Generation of SHARPIN knockdown cells

SHARPIN knockdown cells were generated by transducing MDA-MB-231Luc2 cells (PerkinElmer, Hopkinton, MA, USA) with doxycycline inducible TRIPZ lentivirus vectors that express shRNAs targeting human SHARPIN (GE Healthcare, Lafayette, CO, USA). The sequence for SHARPIN shRNA 1 was 5’ TGATGAAGGTGCAGGAAGG 3’ and shRNA 2 was 5’ TTGATGAAGGTGCAGGAAG 3’. BC cells were transduced with SHARPIN lentiviral shRNA at MOI of 5, puromycin selected and 2 µg/mL doxycycline (Sigma Aldrich, St. Louis, MO, USA) was added to the media to induce shRNA knockdown. Transduction efficiency was assessed by measuring red fluorescence protein (RFP) with fluorescence microscopy and flow cytometry after 72 h. Transduced cells were selected for and maintained in 1 µg/mL puromycin. SHARPIN knockdown was confirmed in all cases by Western blot. 20 µg MDA-MB-231 whole-cell lysates of knockdown and control cells were used to determine the expression level of SHARPIN protein. Polyvinyl difluoride (PVDF) transfer membrane was incubated with SHARPIN antibody (D4P5B, Cell Signaling Technology, Danvers, MA, USA). Based on the evaluation of SHARPIN expression by Western blot (Figure 5A), SHARPIN lentiviral shRNA 2 was chosen for clonogenic and in vivo knockdown studies.

Clonogenic assay

The clonogenic assay has been previously described [70, 71]. Briefly, MDA-MB-231 cells with an inducible SHARPIN shRNA were seeded in 6-well plates at 5x102 cells/well and cultured for 12 days. The colony formation ability of each cell in media supplemented with or without doxycycline (2 µg/mL) was determined in triplicate. Cells were washed with phosphate buffered saline (PBS), fixed with methanol and stained with 0.5% crystal violet for 20-30 minutes at room temperature. Cells were washed three times with water and air dried. Colonies (> 100 cells) were counted in each well.
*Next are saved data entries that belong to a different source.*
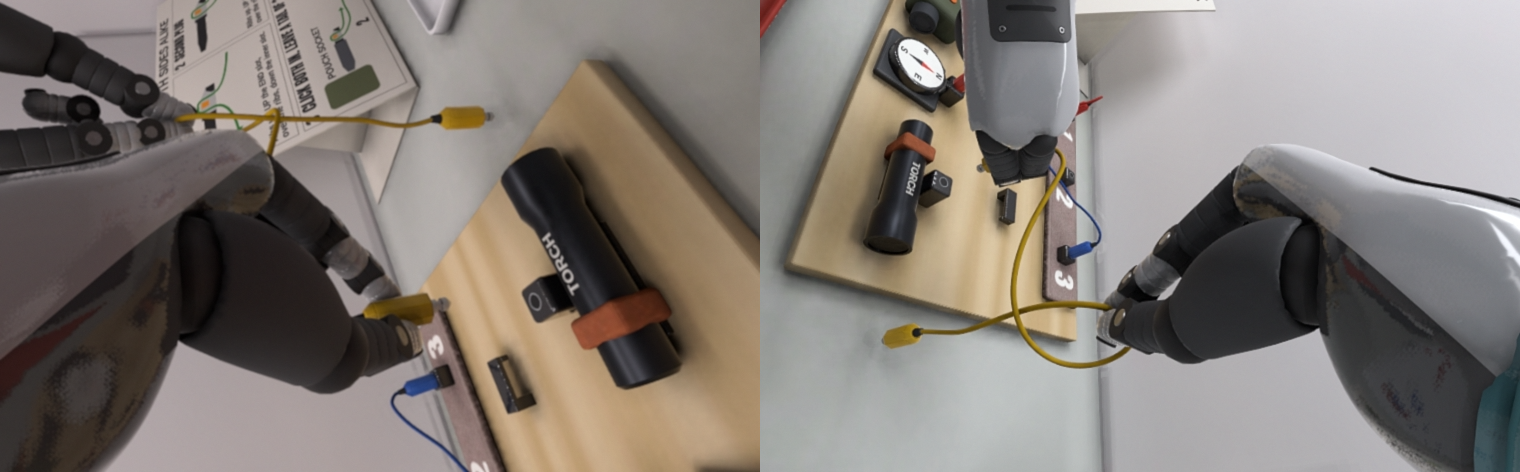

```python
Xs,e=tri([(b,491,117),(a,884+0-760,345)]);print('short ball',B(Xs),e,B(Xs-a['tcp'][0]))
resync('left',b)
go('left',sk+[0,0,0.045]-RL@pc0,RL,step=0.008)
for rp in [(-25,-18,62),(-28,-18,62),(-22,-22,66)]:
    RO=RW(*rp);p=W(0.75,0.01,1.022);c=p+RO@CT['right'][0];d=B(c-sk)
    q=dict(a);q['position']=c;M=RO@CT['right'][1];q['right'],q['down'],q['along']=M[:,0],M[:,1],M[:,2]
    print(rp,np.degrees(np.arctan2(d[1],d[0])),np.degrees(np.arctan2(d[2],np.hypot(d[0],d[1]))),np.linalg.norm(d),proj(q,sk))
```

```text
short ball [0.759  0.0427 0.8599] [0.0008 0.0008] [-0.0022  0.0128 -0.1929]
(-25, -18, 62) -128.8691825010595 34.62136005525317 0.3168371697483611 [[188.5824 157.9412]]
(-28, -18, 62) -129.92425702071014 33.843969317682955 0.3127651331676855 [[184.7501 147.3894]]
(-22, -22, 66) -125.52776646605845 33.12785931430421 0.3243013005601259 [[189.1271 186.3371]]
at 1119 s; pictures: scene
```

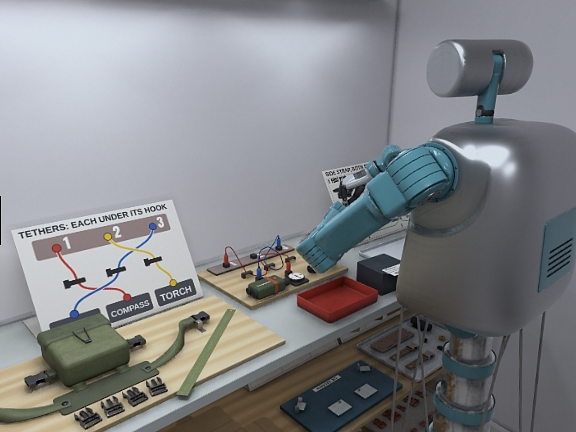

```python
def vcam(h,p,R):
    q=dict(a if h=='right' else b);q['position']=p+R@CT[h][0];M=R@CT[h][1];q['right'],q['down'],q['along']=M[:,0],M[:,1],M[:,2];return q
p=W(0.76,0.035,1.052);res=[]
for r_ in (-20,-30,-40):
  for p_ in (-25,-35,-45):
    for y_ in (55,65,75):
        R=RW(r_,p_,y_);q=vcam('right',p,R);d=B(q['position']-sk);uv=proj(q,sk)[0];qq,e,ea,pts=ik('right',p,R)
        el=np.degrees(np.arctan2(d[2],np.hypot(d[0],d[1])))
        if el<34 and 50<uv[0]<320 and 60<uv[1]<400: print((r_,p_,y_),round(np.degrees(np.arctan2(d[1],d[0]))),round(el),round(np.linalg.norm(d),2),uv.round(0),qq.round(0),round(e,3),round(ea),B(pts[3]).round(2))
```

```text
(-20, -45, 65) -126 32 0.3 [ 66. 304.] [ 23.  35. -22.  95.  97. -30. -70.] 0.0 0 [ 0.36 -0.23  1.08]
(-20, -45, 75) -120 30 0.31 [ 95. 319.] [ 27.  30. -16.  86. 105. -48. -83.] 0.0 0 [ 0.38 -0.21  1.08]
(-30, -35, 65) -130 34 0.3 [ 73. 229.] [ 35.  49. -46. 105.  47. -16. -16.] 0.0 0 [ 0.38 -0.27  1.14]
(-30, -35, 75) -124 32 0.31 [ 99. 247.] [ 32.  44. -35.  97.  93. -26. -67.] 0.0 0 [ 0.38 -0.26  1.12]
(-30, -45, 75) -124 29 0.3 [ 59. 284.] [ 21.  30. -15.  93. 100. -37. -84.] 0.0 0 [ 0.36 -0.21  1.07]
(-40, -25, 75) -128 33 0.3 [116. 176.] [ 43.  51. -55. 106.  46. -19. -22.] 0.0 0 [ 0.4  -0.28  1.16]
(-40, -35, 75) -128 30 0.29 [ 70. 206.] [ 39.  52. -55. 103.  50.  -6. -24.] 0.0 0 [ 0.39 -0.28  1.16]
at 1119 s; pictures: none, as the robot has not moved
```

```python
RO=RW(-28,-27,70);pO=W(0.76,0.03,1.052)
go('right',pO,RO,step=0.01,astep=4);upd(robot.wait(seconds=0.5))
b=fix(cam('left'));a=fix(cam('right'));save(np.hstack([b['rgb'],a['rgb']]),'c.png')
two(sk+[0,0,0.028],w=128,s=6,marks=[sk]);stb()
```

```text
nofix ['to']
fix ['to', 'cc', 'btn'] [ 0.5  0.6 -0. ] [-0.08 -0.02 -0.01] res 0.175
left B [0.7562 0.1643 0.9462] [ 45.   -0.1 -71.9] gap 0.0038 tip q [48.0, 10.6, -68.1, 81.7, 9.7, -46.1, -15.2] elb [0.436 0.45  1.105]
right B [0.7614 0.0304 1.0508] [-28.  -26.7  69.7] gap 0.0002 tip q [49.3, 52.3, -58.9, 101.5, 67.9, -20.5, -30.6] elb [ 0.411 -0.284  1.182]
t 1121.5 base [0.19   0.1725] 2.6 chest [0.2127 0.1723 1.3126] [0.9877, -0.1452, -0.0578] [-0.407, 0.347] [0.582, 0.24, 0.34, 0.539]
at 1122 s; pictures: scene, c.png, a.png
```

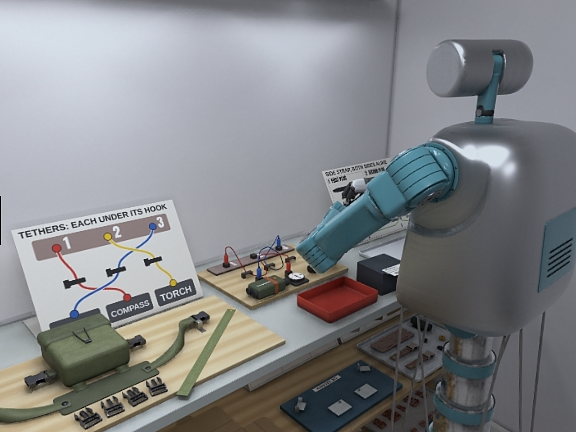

Validation using inducible lentiviral-mediated knockdown in the in vivo xenotransplant model

Mice studies were performed according to protocols approved by the Washington State University Institutional Animal Care and Use Committee. For in vivo SHARPIN metastasis studies, puromycin selected transduced cells were injected into an 8 week old immunodeficient mice via lateral tail vein. For induction of shRNA expression the shSHARPIN mice group (n = 5) received 2 mg/mL doxycycline (+ DOX) in drinking water ad libitum whereas the control group (n = 5) received only drinking water (- DOX). IVISTM 100 Imaging System (Xenogen, Alameda, CA, USA) was used for whole body imaging after 150 mg/kg D-luciferin (Caliper Life Science, Hopkinton, MA, USA) intraperitoneum administration. The animal was placed in IVIS imaging chamber and imaging was completed between 5-10 minutes after injection. Living image Software 2.50 (Perkin Elmer, Hopkinton, MA, USA) was used to quantify the image luminescence intensities. Luminescence intensities were measured for each mouse by specifying regions of interest (ROIs) using a rectangular drawing encompassing the thorax of each animal in dorsal recumbence position. Photon values were acquired and the mean bioluminescence intensity for SHARPIN knockdown (n = 5) and control (n = 3) group were determined.

Statistical analysis

Statistical analysis was performed with Student’s t-test. Values were expressed as means ±SD/SEM. P-values of < 0.05 were considered significant.

ACKNOWLEDGMENTS

This work was supported by NIH grant CA173598 and by the Department of Defense Peer Reviewed Cancer Research Program under award number W81XWH-11-1-0576. Views and opinions of, and endorsements by the author(s) do not reflect those of the US Army or the Department of Defense.

CONFLICTS OF INTEREST

Authors declare that they have no competing interest.

Editorial note

This paper has been accepted based in part on peer-review conducted by another journal and the authors’ response and revisions as well as expedited peer-review in Oncotarget.

REFERENCES

1. Feuer EJ, Wun LM, Boring CC, Flanders WD, Timmel MJ and Tong T. The lifetime risk of developing breast cancer. J Natl Cancer Inst. 1993; 85:892- 897.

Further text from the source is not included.